Расположились возле рассохшейся лавки у забора, подальше от ворот и декоративного элемента. Рёв трудолюбивого самурая стал тише, можно было разговаривать, не напрягая голос. Артур обещал подойти, как только разберётся с валуном. Спросить его про бревно не успели — и теперь терялись в догадках.

— Не кол это, — рассудил Шамиль, сообразив, о чём идёт речь. — У нас что. Турция? Такое только больной придумать может…

Помолчал, ударил кулаком в забор:

— У моего брата нет психики. Нет! Замыслил он что-то, Сан Петрович.

— Что?

— Не знаю! Я ведь чего боялся? Думал, он за пистолет схватится. В кого стрелять станет? Хорошо, если в нас… Эх, почему я с вами не посоветовался? Лучше бы я Артуру спиннинг подарил! Тяжело человеку, плохо. Может, и вправду отвлечься захотел? Как считаете, Сан Петрович?

Учитель вздохнул:

— Я не Шерлок Холмс. То, что замыслил, — очевидно. Уверен, ни камня, ни бревна ещё вчера здесь не было. Знать бы, чем я контуженному Коле не полюбился…

— Э-э! — расхохотался Чисоев-старший. — Учитель вы, Сан Петрович. Учителя с завязанными глазами узнаешь. А вдруг этот Коля лентяем в школе был? Вдруг ему каждую ночь табель с двойками снится?

Бывший классный руководитель представил себе этот кошмар. Оценил, содрогнулся. Но всё-таки почему «пэрэвэртэнь»?

— Странное дело, Шамиль. Ты про сон говорил, что тебе школа снилась. А мне, знаешь, сегодня ночью полная ерунда виделась. Поле, хлеб, у меня на голове кепка… И будто я сам себя в чём-то убеждаю.

— Сон! — пожал могучими плечами Чисоев. — Во сне, Сан Петрович, только с собой и споришь. Никого там, во сне, больше и нет…

Замолчал, прислушался:

— О! «Макака»! Сан Петрович, мамой клянусь: настоящая «макака»!

Александр Петрович открыл было рот, моргнул — и различил еле слышный треск двигателя.

Мотоцикл? Ml А, минского завода? Ну и слух у тебя. Шамиль!

— Когда подсказывали, всегда слышал, — ухмыльнулся Чисоев, довольный комплиментом. — Хоть с последней парты! Мне, Сан Петрович, только шепни! Я «макаку» ни с чем не перепутаю, у отца такая была…
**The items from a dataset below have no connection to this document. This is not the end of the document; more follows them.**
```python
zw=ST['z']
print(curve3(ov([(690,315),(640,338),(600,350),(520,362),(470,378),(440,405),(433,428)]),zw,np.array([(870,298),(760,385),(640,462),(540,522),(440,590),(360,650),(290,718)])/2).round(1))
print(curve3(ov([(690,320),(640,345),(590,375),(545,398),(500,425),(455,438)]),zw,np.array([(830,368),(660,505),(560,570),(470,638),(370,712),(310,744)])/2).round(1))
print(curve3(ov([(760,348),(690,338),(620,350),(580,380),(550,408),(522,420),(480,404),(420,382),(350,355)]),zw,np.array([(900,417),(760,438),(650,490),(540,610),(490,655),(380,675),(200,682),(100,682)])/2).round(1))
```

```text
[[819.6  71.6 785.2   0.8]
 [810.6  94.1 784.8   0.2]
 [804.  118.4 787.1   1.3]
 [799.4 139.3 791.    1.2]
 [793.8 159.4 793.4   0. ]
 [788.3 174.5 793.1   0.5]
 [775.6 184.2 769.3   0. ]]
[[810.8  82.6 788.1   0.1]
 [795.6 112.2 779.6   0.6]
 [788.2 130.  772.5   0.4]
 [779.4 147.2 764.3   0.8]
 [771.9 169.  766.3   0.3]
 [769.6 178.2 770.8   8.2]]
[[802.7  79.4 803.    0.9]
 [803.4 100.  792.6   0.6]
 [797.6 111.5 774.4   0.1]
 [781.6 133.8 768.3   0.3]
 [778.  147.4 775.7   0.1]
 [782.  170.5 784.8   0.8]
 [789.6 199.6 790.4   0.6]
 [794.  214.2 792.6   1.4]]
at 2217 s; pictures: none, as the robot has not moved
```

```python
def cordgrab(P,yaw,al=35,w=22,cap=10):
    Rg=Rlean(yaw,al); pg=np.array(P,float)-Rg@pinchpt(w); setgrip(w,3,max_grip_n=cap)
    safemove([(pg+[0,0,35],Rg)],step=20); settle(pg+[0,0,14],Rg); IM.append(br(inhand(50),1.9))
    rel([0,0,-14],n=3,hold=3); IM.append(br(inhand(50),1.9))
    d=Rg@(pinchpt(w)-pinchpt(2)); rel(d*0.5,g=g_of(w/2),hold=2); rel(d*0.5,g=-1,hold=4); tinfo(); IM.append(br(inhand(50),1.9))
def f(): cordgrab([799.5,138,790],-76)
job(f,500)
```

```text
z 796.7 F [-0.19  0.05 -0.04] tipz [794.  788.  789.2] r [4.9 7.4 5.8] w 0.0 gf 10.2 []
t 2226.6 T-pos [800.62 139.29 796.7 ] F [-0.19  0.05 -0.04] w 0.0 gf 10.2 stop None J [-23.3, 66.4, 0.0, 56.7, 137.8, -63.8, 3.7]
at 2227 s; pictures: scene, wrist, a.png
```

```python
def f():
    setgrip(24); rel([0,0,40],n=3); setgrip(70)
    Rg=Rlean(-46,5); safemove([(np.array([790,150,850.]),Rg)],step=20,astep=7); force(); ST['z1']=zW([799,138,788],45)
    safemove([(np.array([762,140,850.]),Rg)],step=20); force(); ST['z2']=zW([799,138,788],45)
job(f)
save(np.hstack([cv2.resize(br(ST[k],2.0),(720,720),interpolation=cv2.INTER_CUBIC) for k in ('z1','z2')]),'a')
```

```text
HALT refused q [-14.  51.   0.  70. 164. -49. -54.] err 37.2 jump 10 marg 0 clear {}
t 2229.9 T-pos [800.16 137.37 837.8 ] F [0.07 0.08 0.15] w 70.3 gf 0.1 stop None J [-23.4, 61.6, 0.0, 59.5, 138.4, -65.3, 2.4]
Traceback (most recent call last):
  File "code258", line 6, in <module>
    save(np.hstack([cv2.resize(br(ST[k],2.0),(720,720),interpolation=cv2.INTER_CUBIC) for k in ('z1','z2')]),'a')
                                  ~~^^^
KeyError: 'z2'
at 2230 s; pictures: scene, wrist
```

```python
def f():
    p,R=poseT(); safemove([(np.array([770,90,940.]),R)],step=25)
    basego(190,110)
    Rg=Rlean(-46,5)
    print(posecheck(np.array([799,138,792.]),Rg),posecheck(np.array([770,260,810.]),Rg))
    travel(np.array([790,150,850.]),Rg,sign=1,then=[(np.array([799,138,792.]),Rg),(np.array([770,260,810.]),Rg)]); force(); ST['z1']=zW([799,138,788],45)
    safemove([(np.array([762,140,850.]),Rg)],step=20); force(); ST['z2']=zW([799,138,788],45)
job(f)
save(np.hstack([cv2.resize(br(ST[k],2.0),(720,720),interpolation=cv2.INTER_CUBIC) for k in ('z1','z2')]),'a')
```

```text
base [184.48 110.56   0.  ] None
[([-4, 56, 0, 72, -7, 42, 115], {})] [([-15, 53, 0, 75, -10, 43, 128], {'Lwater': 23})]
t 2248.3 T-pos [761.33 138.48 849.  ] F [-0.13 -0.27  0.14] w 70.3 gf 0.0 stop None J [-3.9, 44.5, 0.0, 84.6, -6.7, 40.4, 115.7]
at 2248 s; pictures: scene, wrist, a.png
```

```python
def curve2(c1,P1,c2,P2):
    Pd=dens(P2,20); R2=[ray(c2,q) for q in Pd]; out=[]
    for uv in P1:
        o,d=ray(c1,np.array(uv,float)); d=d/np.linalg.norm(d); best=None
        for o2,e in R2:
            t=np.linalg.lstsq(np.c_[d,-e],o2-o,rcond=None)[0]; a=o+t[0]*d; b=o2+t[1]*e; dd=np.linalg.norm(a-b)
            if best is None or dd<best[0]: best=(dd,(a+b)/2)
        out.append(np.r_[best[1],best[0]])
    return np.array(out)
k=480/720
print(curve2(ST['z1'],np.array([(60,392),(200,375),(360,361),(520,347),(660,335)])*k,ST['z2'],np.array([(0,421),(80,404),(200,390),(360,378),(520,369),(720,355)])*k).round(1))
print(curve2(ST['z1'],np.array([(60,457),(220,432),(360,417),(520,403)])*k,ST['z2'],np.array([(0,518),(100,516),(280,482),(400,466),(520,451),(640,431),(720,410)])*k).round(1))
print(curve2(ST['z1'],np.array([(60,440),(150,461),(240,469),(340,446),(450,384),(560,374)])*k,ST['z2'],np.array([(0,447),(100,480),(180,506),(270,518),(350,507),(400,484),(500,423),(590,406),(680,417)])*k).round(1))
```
Экскаватор заглушил мотор, давая гостям вволю насладиться трескучими руладами нового визитёра. Двигатель рыкнул с надрывом, чихнул и заглох. Охранники кинулись к воротам. Артур, махнув рукой работягам, шагнул к калитке.

Учитель и ученик переглянулись:

— Пойдём и мы?

— Пойдём, да!

12:55 …уговор: не перебивать…

…Оранжевый шлем, жёлтая выцветшая штормовка. Чёрная «макака», коричневый чемоданчик на багажнике, пачка «Примы» в руке. Ретро во всей красе — ездящее и курящее. Человек в шлеме отдал мотоцикл набежавшим «шкафам», устало размял шею, бросил сигарету в рот.

Зажигалка…

Артуру мотоциклист кивнул без особого почтения, как старший — младшему. Шлем снимать не стал, так и курил, словно космонавт перед стартом в памятной песне.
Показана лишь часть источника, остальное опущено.